Quando publiquei o primeiro texto, no final de 2018,, também expus o impacto social negativo desse movimento nas cooperativas e pequenos municípios. Dessa vez pretendo expor também o possível impacto na indústria.
Com menos produtores pequenos, que geralmente são os mais fidelizados e vinculados às indústrias, a tendência é que tenhamos vinculo setorial cada vez menor da indústria com o produtor primário, esfriando de vez as relações do setor. Porque não acreditar que no futuro, teremos grandes e médias fazendas assumindo o papel de vendedoras de leite spot para as indústrias, em pregões esporádicos como acontecem hoje entre as empresas.
Não é um prognóstico dos mais bonitos, nem dos mais otimistas, mas se ninguém fizer nada para dar sustentação aos pequenos e médios (bons) produtores, esse será o caminho inevitável do leite no Brasil.

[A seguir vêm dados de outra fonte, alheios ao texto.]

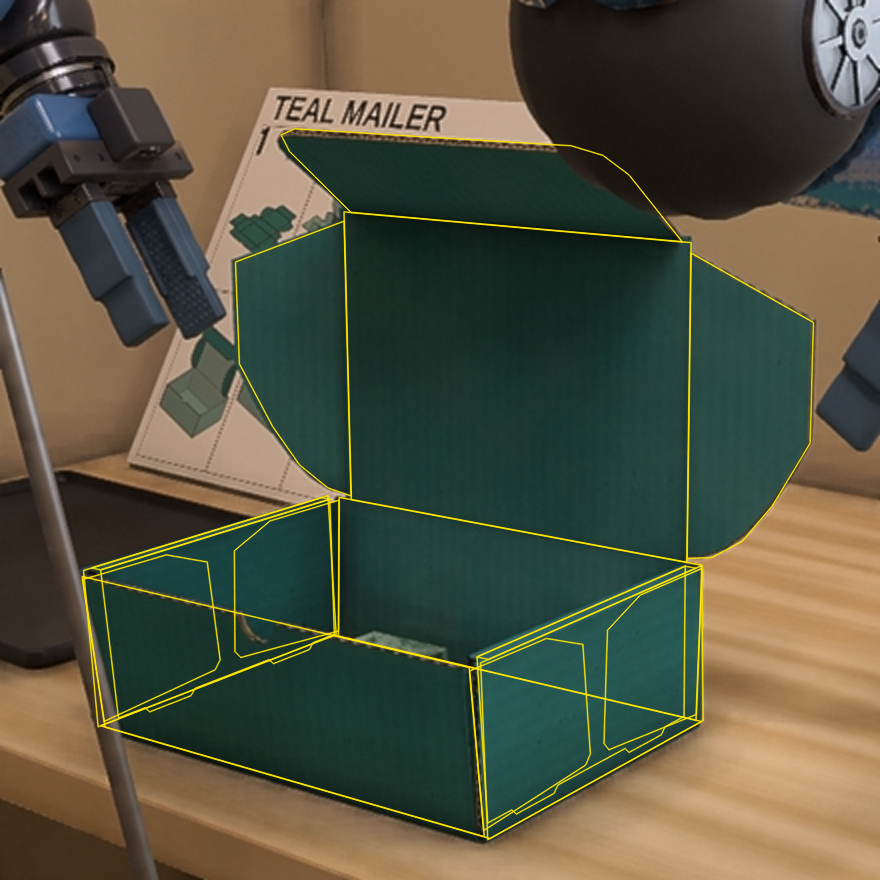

Como quase tudo nos rumos do setor lácteo brasileiro, quem pode mudar o rumo e a tendência é a indústria. A criação de uma linha de política de pagamento mais justa, baseada em variáveis de qualidade e processos, pode ser o único caminho para que não sejam mortas todas as nossas galinhas dos ovos de ouro.
A saída dos pequenos e tradicionais produtores do mercado nacional é ruim para todos os envolvidos: eles próprios, técnicos, revendas, cooperativas, indústrias, grandes produtores, pequenas localidades e municípios.